Mrs. Helmsley flew by clutching a sign.
DO NOT DISTURB
NO REPORTERS
NO INTERVIEWS
NO ANYONE
Archer heard the reporters booing his mother as she furiously nailed it to the front door.
“Follow me,” he said to his grandparents, leading them into the cellar to retrieve their trunks.
♦ ANOTHER PIECE OF THE IMPOSSIBLE ♦
“Your grandfather’s shirts go in the top drawer, dear.”
Archer tucked them inside as his grandfather lifted a wooden crate from a trunk. Archer remembered that crate. Oliver had found it the day Adélaïde discovered that the trunks were hidden in the cellar hole. It was filled with corked jars of colorful powders and liquids.
“What are those?” he asked, dragging an empty trunk to the closet and returning to his grandfather.
“Something we should have thrown overboard on our way to Antarctica,” Grandma Helmsley said, glaring at the crate.
Grandpa Helmsley gave Archer an odd sort of smile. “I suppose you could say they were something of a parting gift. I’m surprised they’re still here. Each of these bottles does something different.” He set the crate on the floor and removed a jar that was filled with dark blue powder and pink specks.

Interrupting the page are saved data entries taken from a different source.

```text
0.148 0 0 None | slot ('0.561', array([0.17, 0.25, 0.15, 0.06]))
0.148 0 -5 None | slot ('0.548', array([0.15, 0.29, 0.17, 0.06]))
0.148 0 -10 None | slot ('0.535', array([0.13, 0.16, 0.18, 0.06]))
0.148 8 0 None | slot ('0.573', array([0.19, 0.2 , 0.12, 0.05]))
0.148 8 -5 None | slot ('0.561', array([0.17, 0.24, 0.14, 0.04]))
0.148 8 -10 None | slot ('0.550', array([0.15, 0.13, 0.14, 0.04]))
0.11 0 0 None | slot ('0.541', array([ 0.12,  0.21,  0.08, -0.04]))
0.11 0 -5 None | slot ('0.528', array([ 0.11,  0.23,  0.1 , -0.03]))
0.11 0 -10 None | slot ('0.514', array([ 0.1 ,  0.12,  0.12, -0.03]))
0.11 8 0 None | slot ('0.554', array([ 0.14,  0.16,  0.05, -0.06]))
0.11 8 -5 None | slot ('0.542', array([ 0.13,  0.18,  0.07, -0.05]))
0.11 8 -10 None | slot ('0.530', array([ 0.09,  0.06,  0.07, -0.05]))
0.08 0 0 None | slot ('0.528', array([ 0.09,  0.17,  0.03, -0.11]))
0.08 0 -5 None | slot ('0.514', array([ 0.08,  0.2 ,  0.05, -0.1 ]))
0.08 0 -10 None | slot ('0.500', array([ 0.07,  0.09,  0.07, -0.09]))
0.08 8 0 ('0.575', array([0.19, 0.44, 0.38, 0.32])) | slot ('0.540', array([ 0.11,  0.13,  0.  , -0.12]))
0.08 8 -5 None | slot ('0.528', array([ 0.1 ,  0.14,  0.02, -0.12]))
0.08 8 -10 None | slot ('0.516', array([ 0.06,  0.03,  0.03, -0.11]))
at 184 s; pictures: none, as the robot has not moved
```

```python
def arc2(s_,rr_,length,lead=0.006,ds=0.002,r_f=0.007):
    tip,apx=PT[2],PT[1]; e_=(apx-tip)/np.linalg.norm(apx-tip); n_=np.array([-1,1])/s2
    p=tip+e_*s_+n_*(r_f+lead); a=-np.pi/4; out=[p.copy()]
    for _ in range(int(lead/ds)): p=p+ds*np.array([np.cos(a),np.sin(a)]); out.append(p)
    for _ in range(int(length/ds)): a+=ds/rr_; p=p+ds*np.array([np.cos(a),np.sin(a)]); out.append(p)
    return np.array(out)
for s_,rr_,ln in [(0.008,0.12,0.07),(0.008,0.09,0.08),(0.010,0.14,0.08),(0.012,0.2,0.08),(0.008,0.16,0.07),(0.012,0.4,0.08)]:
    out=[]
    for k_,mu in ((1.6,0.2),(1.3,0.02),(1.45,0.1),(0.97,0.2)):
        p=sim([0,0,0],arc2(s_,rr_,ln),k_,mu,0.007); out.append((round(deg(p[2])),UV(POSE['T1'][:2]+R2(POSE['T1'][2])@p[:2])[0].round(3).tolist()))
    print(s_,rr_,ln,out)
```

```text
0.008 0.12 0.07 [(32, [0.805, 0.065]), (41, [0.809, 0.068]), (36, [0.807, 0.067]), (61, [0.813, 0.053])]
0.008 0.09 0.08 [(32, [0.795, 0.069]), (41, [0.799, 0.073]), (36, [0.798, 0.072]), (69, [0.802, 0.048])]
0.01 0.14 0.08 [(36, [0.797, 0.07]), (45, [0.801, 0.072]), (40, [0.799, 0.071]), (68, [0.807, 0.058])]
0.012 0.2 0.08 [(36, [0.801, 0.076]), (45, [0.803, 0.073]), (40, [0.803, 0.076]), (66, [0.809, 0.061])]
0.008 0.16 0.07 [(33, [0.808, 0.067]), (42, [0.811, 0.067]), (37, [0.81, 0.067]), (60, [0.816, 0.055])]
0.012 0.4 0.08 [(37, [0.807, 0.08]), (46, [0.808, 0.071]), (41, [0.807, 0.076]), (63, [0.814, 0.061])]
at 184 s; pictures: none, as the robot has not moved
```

“Take that one, for example,” he continued, handing it to Archer. “That’s Doxical Powder. One pinch of that, and you’ll find yourself behaving the opposite of how you normally would. Temporarily, at least.”
Archer brought the jar close to his eyes. “But that would be like magic.”
“It’s not magic, but it is powerful. Did you know there’s a berry that grows in tropical West Africa called the miracle berry? When you eat it, the juices coat your tongue and, for a time, make sweet things taste sour.”
Archer had never heard of such a thing.
“A botanist at the Society, a man named Wigstan Spinler—he told me Doxical Powder works from a similar principle, but with your brain’s receptors instead of your tongue’s taste buds.”
Archer moved the jar from his face.
“It’s strong, yes. But harmless.”
“Harmless?” Grandma Helmsley questioned. “Honestly, Ralph, after everything that… What I mean is, in the wrong hands, Archer, that jar could do a great deal of harm.”
Archer gently shook it and watched the fine powder shift. Could such a small thing really do so much?
“It’s made from plants,” his grandfather explained. “It should say on the back which ones.”
“Slate leaf, yellow hotus, and pugwort.” Archer lowered the jar. “Pugwort?” Benjamin had a plant of the same name.
“I believe pugwort gives it those pink specks,” Grandpa Helmsley said, and stuck out his hand. Reluctantly, Archer passed it back.
“Curiosity is natural, Archer,” his grandmother said. “But those jars are not to be played with. I’m not sure they should even exist.”
“And best not talk about them publicly, Archer,” his grandfather added. “Mr. Spinler’s research is something of a secret.”
“My roommate at Raven Wood would’ve liked that,” Archer said, watching his grandfather set the crate next to a hedgehog high atop a wardrobe. “He loved plants and told me I would, too, if I knew what they could do.”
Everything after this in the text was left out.